- 著者
-
松尾 恒一
- 出版者
- 国立歴史民俗博物館
- 雑誌
- 国立歴史民俗博物館研究報告 = Bulletin of the National Museum of Japanese History (ISSN:02867400)
- 巻号頁・発行日
- vol.108, pp.241-254, 2003-10-31
本稿は、職能者の技術と呪術の考究を目的として、高知県東部の物部村における杣職を主たる事例として論じるものである。杣とは伐木に従事する職能者であるが、その職にともなう民俗的な慣行は木に宿るとされる木魂や、山の神やその眷属に対する信仰に基づくものが多い。伐木の際に木魂を奥山の山の神のもとへ送り返す〝木魂送り〟の法や、神木を切った際に切り株を鎮める”株木鎮め“の法がこれで、これら杣によって実践された呪的な作法は「杣法」と呼ばれた。これらの作法は、職の道具である手釿等を祭具として行われた点に特色を認めることができるが、特に形状・形態に特殊条件を備えた道具が呪術的な力を発揮するものと信仰された。当村は、「いざなぎ流」と呼ばれる民間宗教が伝承される地域としても知られるが、本宗教に取り込まれた杣法があった。
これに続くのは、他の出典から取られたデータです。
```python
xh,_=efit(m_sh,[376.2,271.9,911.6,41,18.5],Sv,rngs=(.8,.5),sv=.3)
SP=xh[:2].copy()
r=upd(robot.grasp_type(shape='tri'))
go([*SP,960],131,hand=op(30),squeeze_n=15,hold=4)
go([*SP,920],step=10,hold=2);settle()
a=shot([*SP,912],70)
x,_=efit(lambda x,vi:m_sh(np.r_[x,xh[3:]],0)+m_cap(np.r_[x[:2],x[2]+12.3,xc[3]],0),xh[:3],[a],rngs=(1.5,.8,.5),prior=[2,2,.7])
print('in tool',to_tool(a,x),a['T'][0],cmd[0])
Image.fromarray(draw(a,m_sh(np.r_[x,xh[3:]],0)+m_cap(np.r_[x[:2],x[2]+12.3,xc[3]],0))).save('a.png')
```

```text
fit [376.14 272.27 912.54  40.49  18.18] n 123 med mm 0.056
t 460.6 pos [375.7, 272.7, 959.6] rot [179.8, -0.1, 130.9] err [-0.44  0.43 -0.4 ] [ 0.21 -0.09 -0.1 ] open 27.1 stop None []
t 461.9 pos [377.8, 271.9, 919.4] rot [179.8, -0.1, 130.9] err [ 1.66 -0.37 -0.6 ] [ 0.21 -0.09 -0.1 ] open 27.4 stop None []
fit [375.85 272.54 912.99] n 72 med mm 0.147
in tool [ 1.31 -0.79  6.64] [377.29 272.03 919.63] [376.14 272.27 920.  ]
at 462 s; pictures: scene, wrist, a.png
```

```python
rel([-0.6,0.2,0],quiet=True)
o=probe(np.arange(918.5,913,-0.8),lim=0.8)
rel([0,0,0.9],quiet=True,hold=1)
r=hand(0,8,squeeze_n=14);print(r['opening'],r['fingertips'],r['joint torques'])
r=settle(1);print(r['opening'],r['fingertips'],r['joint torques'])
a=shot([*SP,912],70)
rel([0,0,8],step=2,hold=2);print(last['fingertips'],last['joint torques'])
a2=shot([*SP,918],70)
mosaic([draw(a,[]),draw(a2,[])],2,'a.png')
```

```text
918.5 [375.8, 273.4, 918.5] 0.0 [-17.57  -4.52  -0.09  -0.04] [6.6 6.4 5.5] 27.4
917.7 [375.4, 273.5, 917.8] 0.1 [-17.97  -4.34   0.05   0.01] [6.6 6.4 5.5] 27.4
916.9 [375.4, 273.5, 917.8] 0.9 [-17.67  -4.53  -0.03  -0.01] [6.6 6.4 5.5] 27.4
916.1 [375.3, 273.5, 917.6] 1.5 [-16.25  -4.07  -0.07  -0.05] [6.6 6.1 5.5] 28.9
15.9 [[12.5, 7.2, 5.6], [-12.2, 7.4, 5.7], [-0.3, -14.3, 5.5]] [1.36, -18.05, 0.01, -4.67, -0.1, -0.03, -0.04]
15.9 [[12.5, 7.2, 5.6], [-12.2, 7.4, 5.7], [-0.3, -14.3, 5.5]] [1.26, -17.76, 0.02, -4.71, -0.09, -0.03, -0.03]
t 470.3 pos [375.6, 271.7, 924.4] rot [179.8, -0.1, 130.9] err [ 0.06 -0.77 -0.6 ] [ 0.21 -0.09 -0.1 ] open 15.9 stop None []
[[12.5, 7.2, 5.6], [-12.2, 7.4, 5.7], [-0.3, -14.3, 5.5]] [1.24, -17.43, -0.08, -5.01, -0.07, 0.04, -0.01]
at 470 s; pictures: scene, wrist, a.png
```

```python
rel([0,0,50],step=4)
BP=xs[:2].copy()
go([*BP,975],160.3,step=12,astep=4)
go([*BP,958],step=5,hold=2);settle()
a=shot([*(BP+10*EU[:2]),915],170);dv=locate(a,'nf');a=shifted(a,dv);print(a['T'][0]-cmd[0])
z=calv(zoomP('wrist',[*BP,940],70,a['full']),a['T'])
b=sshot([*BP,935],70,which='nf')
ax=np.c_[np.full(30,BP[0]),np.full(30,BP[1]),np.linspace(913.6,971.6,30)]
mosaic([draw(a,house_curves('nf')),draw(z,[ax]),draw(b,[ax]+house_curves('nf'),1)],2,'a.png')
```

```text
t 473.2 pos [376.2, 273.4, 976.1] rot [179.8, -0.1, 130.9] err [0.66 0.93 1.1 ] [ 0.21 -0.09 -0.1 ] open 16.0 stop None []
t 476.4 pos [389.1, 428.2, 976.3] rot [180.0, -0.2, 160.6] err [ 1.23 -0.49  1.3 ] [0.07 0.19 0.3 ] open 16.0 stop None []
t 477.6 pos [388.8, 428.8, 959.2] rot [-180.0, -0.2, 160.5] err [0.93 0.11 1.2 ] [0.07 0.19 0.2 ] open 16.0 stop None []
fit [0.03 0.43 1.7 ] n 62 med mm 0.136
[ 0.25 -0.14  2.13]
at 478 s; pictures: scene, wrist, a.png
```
本来杣職によって行われていた杣法を核として、さらに呪術的な性格の強い式法として実践された。杣法などの民俗的慣行は、斧と鋸で作業を行っていた昭和三十年代まで行われていたものであるが、チェーンソーや集材機などの機械の導入や、営林署・労働組合の利益追求のための皆伐・密植など林業の大変革の中で急速に衰退していった。なお筆者はすでに、当地域における職能者の木魂の信仰について、大工の建築儀礼を中心に論じた「物部村の職人と建築儀礼」を公にしているが、本稿はこの続考となるものでもある。